To this, Pathak said that no, the short-term inflow trends do not determine the
effectiveness of a multi asset strategy as these funds continue to offer
diversification across equity, debt, and gold, making them a suitable option
for investors seeking a balanced approach to wealth creation.
Inflow trend
In January 2026, multi asset
allocation funds received the highest ever inflow of Rs 10,485 crore and post
them the inflows in the category have been continuously declining on a monthly
basis. In February, the inflows declined by 19%, followed by a decline of 39%
in March and a decline of 2% in April.
The decline in inflows in multi asset allocation funds in May marked the fourth
consecutive month of declines.
Silver ETFs recorded an outflow of Rs 2,133 crore in May, against an outflow of
Rs 126 crore in April. Over the past four months, silver ETFs have seen total
outflows of Rs 3,770 crore, with May registering the highest outflow in the
period.
Gold and silver as precious metals have drawn attention as both are
traditionally seen as hedges during periods of uncertainty. Gold is often
preferred for capital protection, while silver benefits from both safe-haven
demand and its industrial use.
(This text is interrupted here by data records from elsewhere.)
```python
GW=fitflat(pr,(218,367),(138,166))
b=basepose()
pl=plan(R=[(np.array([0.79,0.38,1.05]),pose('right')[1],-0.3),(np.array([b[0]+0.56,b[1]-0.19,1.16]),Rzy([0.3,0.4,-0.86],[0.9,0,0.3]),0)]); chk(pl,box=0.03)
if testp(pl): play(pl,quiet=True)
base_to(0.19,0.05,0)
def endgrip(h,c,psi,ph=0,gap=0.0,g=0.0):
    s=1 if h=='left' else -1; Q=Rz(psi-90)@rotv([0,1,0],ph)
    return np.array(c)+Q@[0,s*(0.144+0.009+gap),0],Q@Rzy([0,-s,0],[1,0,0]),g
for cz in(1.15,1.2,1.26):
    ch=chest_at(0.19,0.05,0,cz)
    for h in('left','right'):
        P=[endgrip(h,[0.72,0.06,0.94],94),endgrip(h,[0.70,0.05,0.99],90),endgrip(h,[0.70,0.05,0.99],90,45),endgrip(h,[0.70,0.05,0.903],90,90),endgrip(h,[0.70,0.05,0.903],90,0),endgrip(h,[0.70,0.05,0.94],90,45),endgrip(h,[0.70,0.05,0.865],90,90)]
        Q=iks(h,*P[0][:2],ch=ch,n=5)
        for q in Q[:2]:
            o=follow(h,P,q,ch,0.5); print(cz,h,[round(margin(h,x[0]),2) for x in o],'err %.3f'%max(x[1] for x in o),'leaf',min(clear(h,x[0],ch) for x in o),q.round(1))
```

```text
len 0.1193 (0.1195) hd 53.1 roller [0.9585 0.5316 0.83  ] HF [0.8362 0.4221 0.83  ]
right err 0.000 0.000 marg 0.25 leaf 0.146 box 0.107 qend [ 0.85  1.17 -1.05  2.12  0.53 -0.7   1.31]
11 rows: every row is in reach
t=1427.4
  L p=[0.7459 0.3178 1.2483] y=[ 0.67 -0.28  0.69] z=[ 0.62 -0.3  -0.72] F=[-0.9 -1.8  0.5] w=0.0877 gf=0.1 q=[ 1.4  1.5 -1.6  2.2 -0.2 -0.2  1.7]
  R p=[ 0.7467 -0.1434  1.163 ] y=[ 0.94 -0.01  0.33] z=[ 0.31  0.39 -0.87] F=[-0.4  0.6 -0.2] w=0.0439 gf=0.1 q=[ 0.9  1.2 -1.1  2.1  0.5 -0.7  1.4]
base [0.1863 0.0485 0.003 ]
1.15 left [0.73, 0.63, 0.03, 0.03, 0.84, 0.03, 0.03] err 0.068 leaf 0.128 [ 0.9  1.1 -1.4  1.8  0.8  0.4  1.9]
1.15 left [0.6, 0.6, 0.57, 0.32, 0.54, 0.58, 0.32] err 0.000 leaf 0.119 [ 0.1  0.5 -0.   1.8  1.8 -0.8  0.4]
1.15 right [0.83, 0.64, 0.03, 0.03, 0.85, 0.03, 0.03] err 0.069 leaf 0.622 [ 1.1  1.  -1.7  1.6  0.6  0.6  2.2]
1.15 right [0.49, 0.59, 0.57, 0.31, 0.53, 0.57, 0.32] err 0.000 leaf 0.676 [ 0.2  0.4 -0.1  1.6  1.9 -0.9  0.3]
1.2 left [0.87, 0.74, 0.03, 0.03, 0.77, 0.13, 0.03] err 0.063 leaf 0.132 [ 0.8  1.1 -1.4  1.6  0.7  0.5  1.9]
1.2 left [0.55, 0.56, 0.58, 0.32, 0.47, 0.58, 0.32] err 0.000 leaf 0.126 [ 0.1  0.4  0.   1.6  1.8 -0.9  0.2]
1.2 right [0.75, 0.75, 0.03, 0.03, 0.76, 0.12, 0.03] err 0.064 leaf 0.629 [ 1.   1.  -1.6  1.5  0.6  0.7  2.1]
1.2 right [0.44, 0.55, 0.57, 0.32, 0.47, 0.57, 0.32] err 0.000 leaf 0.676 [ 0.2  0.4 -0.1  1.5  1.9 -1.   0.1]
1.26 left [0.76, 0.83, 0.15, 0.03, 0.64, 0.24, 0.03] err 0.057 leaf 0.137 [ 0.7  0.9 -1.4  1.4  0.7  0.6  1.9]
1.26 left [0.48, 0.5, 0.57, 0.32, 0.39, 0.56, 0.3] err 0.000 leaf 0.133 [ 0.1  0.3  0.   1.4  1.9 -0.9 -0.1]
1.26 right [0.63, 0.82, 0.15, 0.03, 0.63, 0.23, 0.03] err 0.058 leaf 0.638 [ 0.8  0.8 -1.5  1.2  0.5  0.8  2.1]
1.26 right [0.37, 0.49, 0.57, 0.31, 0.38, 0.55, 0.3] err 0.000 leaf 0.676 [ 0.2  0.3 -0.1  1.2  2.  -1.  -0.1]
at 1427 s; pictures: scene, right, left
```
Their inclusion in multi-asset funds has helped
investors balance growth with stability.
Allocation to have in multi asset allocation funds and Gold ETFs
In May, gold ETFs delivered an
average return of 4%, with Zerodha Gold ETF offering the highest return at
4.07% and The Wealth Company Gold ETF recording the lowest at around 3.92%.
Multi asset allocation funds in May delivered an average return of 0.74%. Quant
Multi Asset Allocation Fund delivered the highest return of 3.52% and Franklin
India Multi Asset Allocation Fund gave the lowest positive return of 0.04%.
HDFC Multi-Asset Allocation Fund lost the most of around 0.53% in May.
Commenting on the allocation
to have, Pathak said a 10-15% allocation to gold can help improve portfolio
diversification and manage risk and multi asset funds can form 20-30% of a
moderate-risk portfolio, particularly for investors looking for a disciplined
and diversified investment solution.
Minocha said that gold should be thought of more as a portfolio diversifier,
not so much a straightforward return driver and for most people, an allocation
of 5-10% is usually enough.
He further said that multi-asset allocation funds can serve as a practical core
holding for investors who want a professionally managed, broadly diversified
portfolio, especially if they don’t want to make those active asset allocation
decisions themselves and this should align with the investor’s financial
targets, risk tolerance, and their current portfolio, not a generic number.